3. Il résulte de ce qui précède que le recours doit être déclaré irrecevable, sans échange d’écritures (art. 390 al. 2 CPP).
Les frais de la procédure de recours, par 880 fr. (art. 21 al. 1 TFIP [tarif des frais de procédure et indemnités en matière pénale du 28 septembre 2010 ; BLV 312.03.1]), seront mis à la charge d’U.________, qui succombe (art. 428 al. 1 CPP).
Par ces motifs,
la Chambre des recours pénale
prononce :
I. Le recours est irrecevable.
II. Les frais d’arrêt, par 880 fr. (huit cent huitante francs), sont mis à la charge d’U.________.
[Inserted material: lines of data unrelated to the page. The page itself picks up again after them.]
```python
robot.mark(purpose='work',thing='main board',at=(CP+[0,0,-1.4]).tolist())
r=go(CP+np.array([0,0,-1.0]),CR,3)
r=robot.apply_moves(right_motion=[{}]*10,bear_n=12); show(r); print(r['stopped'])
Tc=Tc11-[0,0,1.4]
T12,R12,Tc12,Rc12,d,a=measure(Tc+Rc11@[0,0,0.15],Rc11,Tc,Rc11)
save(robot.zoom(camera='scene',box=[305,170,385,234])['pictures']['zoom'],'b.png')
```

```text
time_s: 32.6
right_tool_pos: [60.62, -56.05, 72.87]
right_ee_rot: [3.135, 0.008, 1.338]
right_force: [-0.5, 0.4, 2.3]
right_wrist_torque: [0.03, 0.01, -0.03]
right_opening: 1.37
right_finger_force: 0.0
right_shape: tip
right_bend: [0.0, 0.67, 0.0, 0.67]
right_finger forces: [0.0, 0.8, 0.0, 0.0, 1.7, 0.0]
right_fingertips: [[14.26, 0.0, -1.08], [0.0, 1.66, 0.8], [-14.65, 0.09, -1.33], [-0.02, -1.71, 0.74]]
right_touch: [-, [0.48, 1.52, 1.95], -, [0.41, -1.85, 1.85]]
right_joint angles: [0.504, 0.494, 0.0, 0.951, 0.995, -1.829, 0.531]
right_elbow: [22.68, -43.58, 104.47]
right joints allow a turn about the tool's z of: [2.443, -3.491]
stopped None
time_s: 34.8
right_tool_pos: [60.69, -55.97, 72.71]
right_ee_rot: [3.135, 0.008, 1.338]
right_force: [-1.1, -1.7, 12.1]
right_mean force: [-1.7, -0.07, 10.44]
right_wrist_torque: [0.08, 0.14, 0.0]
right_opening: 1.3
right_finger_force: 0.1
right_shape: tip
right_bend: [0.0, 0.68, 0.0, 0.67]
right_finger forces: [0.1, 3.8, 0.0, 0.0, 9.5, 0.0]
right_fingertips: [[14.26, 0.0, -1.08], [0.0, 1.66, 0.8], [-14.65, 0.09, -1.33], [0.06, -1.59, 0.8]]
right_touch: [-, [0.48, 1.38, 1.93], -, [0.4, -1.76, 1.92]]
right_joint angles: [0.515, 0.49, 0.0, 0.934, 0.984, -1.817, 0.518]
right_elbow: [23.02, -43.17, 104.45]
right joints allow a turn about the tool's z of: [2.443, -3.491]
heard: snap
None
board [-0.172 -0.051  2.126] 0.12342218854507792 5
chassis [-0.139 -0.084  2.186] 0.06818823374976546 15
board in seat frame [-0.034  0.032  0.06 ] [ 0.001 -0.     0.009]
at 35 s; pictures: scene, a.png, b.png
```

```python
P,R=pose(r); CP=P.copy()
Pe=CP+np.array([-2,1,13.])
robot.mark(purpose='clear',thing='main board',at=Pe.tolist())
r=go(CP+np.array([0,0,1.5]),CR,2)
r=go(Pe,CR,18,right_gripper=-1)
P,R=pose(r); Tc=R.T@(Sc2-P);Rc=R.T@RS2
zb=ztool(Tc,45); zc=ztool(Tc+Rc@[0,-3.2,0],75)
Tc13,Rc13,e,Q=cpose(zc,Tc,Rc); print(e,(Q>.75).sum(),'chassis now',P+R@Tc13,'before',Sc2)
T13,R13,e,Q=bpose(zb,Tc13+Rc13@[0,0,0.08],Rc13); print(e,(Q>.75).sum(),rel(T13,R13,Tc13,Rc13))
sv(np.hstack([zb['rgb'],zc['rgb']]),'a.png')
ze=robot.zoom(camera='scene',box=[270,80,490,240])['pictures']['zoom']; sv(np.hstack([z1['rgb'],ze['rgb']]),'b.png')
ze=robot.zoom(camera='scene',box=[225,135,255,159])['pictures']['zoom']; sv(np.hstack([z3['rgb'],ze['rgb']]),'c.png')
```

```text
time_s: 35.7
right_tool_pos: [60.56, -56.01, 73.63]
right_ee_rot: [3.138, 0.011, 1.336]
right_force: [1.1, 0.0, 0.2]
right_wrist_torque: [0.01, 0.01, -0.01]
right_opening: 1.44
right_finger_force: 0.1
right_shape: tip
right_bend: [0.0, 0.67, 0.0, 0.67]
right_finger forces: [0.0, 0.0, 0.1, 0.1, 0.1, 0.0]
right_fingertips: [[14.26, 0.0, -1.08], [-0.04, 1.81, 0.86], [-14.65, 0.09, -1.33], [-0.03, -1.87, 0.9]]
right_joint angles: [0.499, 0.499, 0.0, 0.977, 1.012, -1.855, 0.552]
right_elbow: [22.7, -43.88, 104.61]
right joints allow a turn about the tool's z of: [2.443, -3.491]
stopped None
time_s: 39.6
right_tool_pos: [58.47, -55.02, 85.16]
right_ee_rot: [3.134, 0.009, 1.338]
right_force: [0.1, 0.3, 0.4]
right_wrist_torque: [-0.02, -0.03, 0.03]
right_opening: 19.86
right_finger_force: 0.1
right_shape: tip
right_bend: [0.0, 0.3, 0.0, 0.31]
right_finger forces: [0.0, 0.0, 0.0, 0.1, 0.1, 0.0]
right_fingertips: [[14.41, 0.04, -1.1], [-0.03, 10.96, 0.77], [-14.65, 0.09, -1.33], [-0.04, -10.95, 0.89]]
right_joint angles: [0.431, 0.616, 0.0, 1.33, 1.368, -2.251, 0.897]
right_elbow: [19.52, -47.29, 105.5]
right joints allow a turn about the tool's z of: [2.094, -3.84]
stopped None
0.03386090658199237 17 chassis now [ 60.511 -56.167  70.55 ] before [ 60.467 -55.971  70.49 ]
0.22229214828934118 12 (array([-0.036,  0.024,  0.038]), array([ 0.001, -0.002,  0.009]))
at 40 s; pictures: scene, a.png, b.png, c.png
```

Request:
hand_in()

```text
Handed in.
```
III. L’arrêt est exécutoire.
La présidente : Le greffier :
Du
Le présent arrêt, dont la rédaction a été approuvée à huis clos, est notifié, par l'envoi d'une copie complète, à :
- Me Laurent Chassot, avocat (pour U.________),
- M. H.________,
- Ministère public central,
et communiqué à :
‑ Mme la Procureure de l’arrondissement de La Côte,
par l’envoi de photocopies.
Le présent arrêt peut faire l'objet d'un recours en matière pénale devant le Tribunal fédéral au sens des art. 78 ss LTF (loi du 17 juin 2005 sur le Tribunal fédéral ; RS 173.110). Ce recours doit être déposé devant le Tribunal fédéral dans les trente jours qui suivent la notification de l'expédition complète (art. 100 al. 1 LTF).